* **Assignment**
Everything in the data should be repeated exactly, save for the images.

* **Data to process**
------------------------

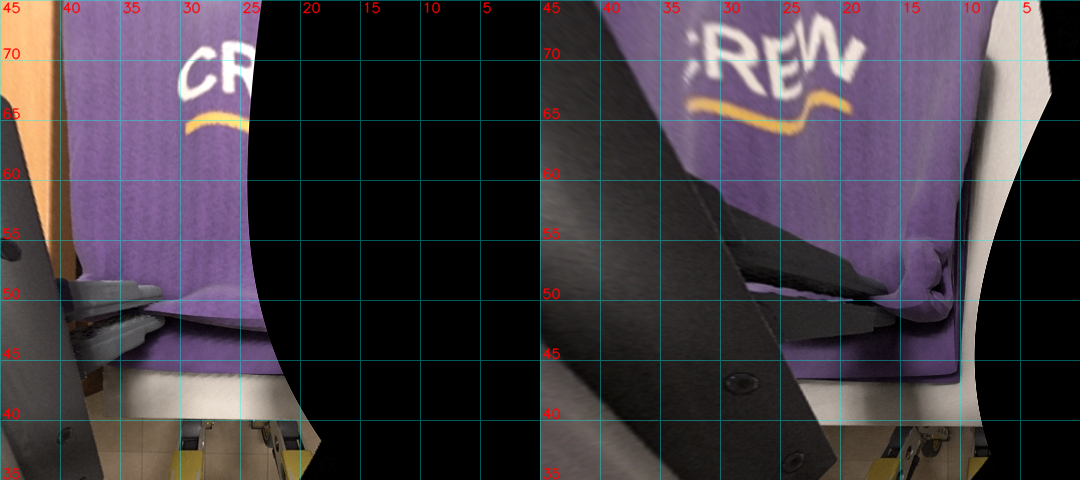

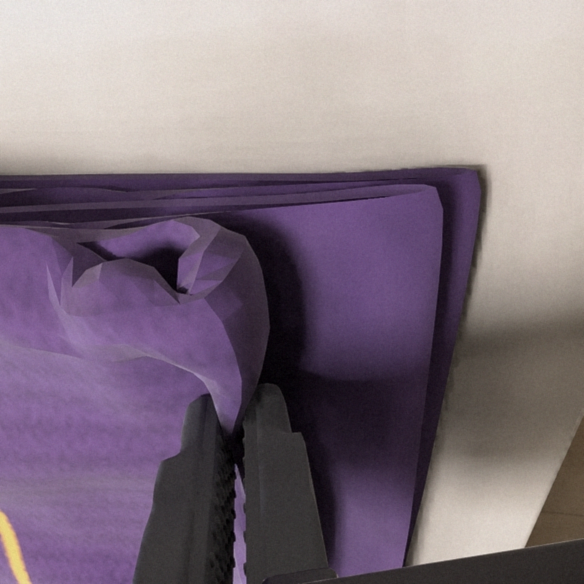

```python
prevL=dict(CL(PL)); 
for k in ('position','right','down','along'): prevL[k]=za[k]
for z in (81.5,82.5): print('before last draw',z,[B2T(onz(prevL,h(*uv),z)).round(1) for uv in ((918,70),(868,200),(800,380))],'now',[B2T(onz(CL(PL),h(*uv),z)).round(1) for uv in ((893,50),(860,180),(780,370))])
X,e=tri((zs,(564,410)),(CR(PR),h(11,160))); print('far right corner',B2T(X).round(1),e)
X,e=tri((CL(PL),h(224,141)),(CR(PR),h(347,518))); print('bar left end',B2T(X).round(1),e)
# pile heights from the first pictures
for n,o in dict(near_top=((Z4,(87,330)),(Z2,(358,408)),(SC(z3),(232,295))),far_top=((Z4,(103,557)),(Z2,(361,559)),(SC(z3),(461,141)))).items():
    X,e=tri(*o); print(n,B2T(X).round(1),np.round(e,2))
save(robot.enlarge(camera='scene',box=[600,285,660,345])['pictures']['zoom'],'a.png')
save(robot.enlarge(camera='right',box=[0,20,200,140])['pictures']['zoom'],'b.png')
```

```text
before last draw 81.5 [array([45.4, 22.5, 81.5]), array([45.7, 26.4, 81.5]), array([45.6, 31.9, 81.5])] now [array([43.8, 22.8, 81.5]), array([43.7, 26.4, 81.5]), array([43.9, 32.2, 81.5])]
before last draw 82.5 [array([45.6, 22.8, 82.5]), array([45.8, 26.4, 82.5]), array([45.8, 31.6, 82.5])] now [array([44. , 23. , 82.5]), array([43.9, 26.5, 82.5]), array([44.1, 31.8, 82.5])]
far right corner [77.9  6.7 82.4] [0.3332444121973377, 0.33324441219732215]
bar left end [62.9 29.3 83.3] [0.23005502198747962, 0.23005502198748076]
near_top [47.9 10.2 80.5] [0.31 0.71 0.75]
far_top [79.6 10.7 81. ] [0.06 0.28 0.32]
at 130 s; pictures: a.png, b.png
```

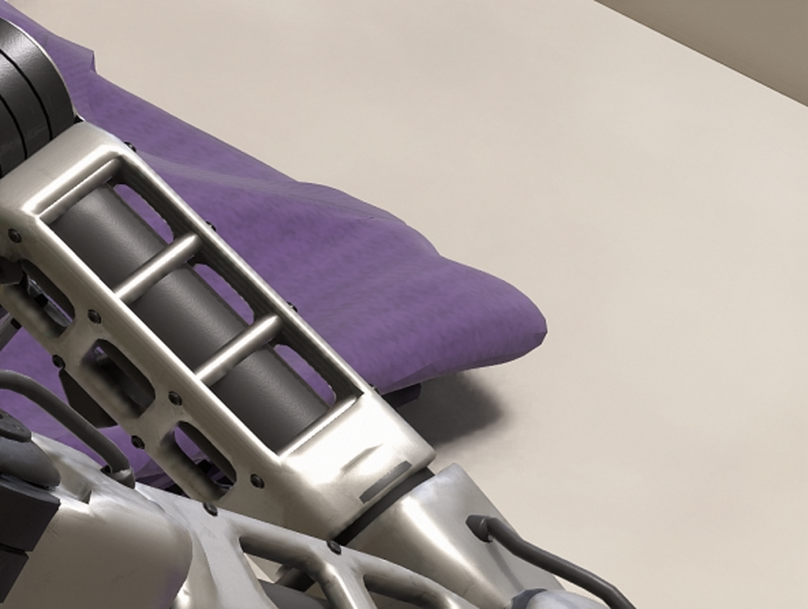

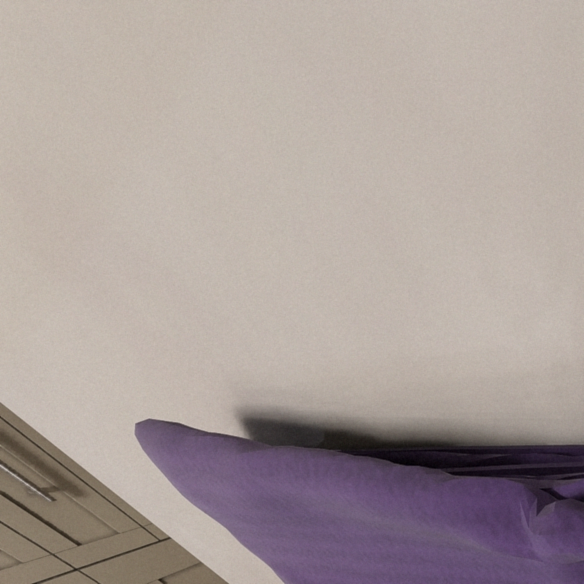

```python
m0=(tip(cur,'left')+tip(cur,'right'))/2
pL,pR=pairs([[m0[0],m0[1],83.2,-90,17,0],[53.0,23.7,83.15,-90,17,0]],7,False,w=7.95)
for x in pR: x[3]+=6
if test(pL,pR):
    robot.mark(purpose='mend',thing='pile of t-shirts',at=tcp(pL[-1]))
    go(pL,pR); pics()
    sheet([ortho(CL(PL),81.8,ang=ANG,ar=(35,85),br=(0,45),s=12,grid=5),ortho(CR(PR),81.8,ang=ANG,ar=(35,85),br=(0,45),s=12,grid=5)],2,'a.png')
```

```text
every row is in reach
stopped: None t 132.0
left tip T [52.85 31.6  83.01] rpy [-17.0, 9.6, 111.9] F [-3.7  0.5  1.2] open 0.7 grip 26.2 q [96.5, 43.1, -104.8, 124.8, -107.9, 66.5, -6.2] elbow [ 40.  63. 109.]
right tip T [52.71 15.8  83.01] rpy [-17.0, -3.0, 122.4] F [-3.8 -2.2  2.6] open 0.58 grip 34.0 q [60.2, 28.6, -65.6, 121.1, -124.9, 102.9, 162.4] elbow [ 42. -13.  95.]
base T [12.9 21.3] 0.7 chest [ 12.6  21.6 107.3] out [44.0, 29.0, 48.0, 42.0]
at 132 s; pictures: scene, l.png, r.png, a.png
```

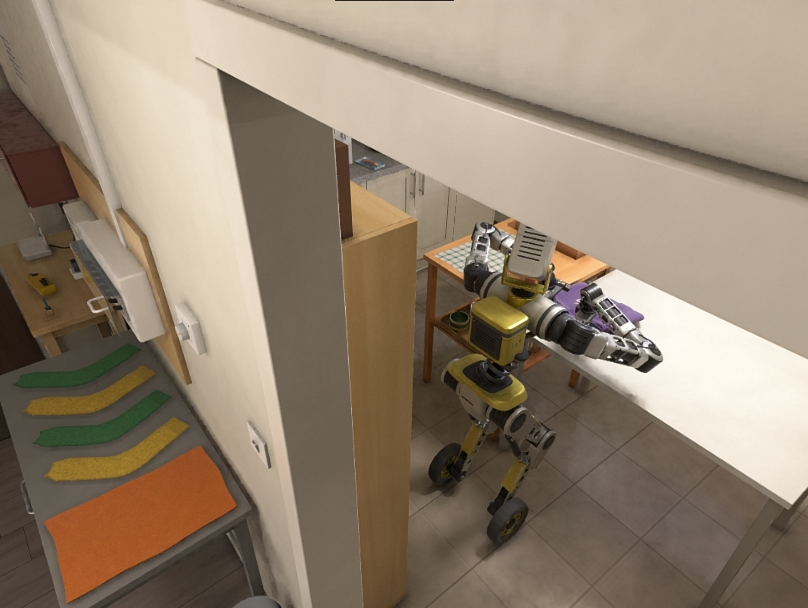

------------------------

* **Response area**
```python
prevL=dict(CL(PL)); 
for k in ('position','right','down','along'): prevL[k]=za[k]
for z in (81.5,82.5): print('before last draw',z,[B2T(onz(prevL,h(*uv),z)).round(1) for uv in ((918,70),(868,200),(800,380))],'now',[B2T(onz(CL(PL),h(*uv),z)).round(1) for uv in ((893,50),(860,180),(780,370))])
X,e=tri((zs,(564,410)),(CR(PR),h(11,160))); print('far right corner',B2T(X).round(1),e)
X,e=tri((CL(PL),h(224,141)),(CR(PR),h(347,518))); print('bar left end',B2T(X).round(1),e)
# pile heights from the first pictures
for n,o in dict(near_top=((Z4,(87,330)),(Z2,(358,408)),(SC(z3),(232,295))),far_top=((Z4,(103,557)),(Z2,(361,559)),(SC(z3),(461,141)))).items():
    X,e=tri(*o); print(n,B2T(X).round(1),np.round(e,2))
save(robot.enlarge(camera='scene',box=[600,285,660,345])['pictures']['zoom'],'a.png')
save(robot.enlarge(camera='right',box=[0,20,200,140])['pictures']['zoom'],'b.png')
```

```text
before last draw 81.5 [array([45.4, 22.5, 81.5]), array([45.7, 26.4, 81.5]), array([45.6, 31.9, 81.5])] now [array([43.8, 22.8, 81.5]), array([43.7, 26.4, 81.5]), array([43.9, 32.2, 81.5])]
before last draw 82.5 [array([45.6, 22.8, 82.5]), array([45.8, 26.4, 82.5]), array([45.8, 31.6, 82.5])] now [array([44. , 23. , 82.5]), array([43.9, 26.5, 82.5]), array([44.1, 31.8, 82.5])]
far right corner [77.9  6.7 82.4] [0.3332444121973377, 0.33324441219732215]
bar left end [62.9 29.3 83.3] [0.23005502198747962, 0.23005502198748076]
near_top [47.9 10.2 80.5] [0.31 0.71 0.75]
far_top [79.6 10.7 81. ] [0.06 0.28 0.32]
at 130 s; pictures: a.png, b.png
```



```python
m0=(tip(cur,'left')+tip(cur,'right'))/2
pL,pR=pairs([[m0[0],m0[1],83.2,-90,17,0],[53.0,23.7,83.15,-90,17,0]],7,False,w=7.95)
for x in pR: x[3]+=6
if test(pL,pR):
    robot.mark(purpose='mend',thing='pile of t-shirts',at=tcp(pL[-1]))
    go(pL,pR); pics()
    sheet([ortho(CL(PL),81.8,ang=ANG,ar=(35,85),br=(0,45),s=12,grid=5),ortho(CR(PR),81.8,ang=ANG,ar=(35,85),br=(0,45),s=12,grid=5)],2,'a.png')
```

```text
every row is in reach
stopped: None t 132.0
left tip T [52.85 31.6  83.01] rpy [-17.0, 9.6, 111.9] F [-3.7  0.5  1.2] open 0.7 grip 26.2 q [96.5, 43.1, -104.8, 124.8, -107.9, 66.5, -6.2] elbow [ 40.  63. 109.]
right tip T [52.71 15.8  83.01] rpy [-17.0, -3.0, 122.4] F [-3.8 -2.2  2.6] open 0.58 grip 34.0 q [60.2, 28.6, -65.6, 121.1, -124.9, 102.9, 162.4] elbow [ 42. -13.  95.]
base T [12.9 21.3] 0.7 chest [ 12.6  21.6 107.3] out [44.0, 29.0, 48.0, 42.0]
at 132 s; pictures: scene, l.png, r.png, a.png
```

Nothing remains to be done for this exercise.